SNEHA believes that every woman and child count, and aims to break the “intergenerational cycle of poor health among women and children living in vulnerable settlements”. The society’s work is centred on three principles — evidence-based interventions, scaling through partnerships, and sustainability.

YourStory talks to Vanessa D'Souza, the CEO of SNEHA.

YourStory: Tell us more about your programmes and initiatives.

Vanessa D'Souza: SNEHA targets four major areas of public health - maternal and newborn health, child health and nutrition, adolescent health and sexuality, and prevention of violence against women and children. SNEHA’s beneficiaries are from within the most marginalised and vulnerable communities living in informal settlements in urban areas.

SNEHA’s approach is two-pronged: we work with vulnerable communities, to improve health-seeking behaviour and awareness of health services, as well as with public health systems and health-care providers, to improve service delivery through training, capacity building and protocol design. 

We follow an integrated life-cycle approach to break the inter-generational cycle of poor health by investing heavily during the first 1,000 days of life (from conception to the child’s second birthday) to improve child health and nutrition outcomes. 

 We create evidence-based models of urban health working directly in and around Mumbai and scale these models in partnerships with other NGOs and Governmental bodies in other geographies. Our electronic data collection and data-driven approach facilitates feedback into programme implementation.

Since 2016, we have been working alongside the National Health Mission, to form women’s groups in slum communities in 95 urban locations across Maharashtra. Global evidence has endorsed women’s groups as an effective mechanism for the community to partner public health systems, to build community ownership, engage in decentralised planning with the urban local body (ULB), to monitor its delivery on healthcare, and to generate a movement for transformation in health outcomes. 

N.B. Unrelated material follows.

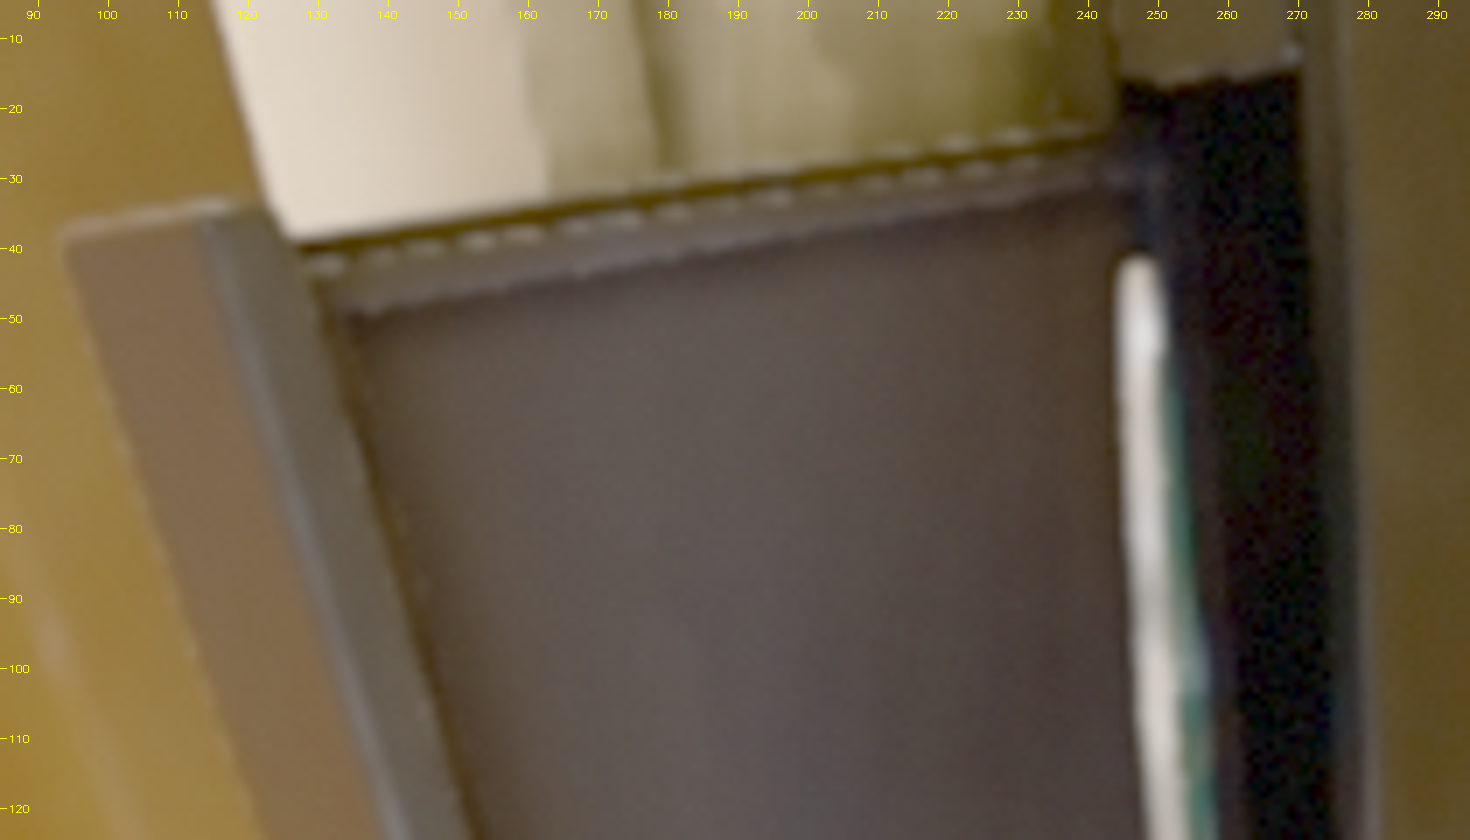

YS: What has been the impact so far?

VD: We have assisted 37,000 women in pregnancy and high-risk deliveries.

● We have prevented and treated malnutrition in 25,000 children less 5 years of age.

● We have addressed cases of domestic violence through counselling, legal aid among 8214 women.

● We have worked with 13,000 adolescents and youth (11-24 years) on fostering positive attitudes towards sexuality, gender-equity and preventive and promotive education on physical and mental health.

● We have trained 6,000 government health workers and police.

● We have formed 5,155 women’s groups and work with an estimated number of 760,000 people.

 YS: What initiatives are in the pipeline?

VD: We will continue to work on urban health of the most vulnerable women and children. Our focus will be:

a) To build evidence-based models to address emerging public health issues like: stunting in children; mental health at the intersection of gender-based violence; addressing adolescent health issues like anaemia, mental health and developing gender equitable mindsets in youth; family health model etc.

b) To scale our evidence-based models in partnership with state/central governments and other NGOs.

 Our goal is to improve the quality of urban public healthcare so that the most vulnerable women and children can easily avail of quality health services. We also seek to educate, inform, and empower women to take care of their own health and that of their family so they can all reach full potential and contribute to society.